I’ve developed software for over 40 years. Having items added into a production system that you didn’t expect to be turned on is what is considered to be a terrible from a devops perspective. After running for over a year without issue I spend a week trying to find a memory leak only to find out it was associated with new stuff being turned on automatically. If you’re not concerned about your home automation security system going down then I guess having things automatically added is a good thing.

Just to follow up. I agree a user should not be able to turn off any software required to provide a minimum viable product. default_config includes some items that seem to fall into this category. However things like energy, usb, ssdm, zeroconf and others aren’t part of a minimal viable product. The ssdm integation enables discovery of upnp items on your network. It probes every 30 seconds.
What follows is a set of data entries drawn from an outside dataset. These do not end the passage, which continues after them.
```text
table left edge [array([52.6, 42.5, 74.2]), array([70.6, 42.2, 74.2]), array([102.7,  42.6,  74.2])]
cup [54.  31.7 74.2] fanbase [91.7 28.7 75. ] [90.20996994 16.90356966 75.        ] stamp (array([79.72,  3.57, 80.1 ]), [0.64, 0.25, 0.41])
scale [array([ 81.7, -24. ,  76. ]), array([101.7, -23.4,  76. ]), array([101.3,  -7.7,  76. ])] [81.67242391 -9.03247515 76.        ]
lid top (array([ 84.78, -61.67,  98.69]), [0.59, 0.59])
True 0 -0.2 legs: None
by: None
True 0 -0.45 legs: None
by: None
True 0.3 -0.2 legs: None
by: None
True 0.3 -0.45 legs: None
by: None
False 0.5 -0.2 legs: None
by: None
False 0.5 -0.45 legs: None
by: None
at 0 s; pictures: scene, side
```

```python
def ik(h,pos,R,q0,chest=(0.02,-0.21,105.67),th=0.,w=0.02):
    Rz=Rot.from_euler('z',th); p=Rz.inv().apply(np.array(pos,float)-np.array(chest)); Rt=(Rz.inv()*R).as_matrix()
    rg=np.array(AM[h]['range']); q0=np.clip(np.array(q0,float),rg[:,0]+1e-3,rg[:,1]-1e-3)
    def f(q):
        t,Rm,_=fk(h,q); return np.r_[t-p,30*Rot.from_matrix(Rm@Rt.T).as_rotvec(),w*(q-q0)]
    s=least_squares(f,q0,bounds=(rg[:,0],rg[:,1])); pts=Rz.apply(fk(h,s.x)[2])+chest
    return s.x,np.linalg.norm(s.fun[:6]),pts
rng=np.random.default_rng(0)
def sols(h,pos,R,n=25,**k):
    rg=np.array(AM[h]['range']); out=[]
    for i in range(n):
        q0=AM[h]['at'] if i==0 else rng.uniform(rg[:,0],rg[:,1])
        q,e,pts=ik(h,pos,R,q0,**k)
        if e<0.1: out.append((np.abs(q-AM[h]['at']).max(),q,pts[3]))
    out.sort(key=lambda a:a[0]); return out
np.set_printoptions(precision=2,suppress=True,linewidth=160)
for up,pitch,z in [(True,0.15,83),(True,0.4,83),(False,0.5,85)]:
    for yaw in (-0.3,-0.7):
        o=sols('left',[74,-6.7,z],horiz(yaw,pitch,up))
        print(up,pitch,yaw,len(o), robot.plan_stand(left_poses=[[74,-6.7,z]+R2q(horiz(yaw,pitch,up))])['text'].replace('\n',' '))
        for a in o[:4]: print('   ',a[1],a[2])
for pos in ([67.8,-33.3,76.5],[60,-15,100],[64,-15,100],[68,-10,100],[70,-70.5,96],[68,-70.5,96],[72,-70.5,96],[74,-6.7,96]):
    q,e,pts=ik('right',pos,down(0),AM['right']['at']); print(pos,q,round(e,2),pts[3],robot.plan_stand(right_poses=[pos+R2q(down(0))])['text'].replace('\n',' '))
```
I really have little interest in HA trying to find stuff on my network at this point as my system is up and running. A better capability would be a discovery button where HA could then do a probe and tell me what new is available. The button would give the user the control instead of random stuff, like energy popping up on your system. Anyway as I’ve said I’ve spent over a week trying to find a memory leak and at it appears since I’ve disabled ssdm (upnp) my system is functional again. So default_config as it stands had introduced a potential memory leak in every HA user’s system. This is software that provides little to no value on a system that is already configured. This really shouldn’t be part of the HA deployment model.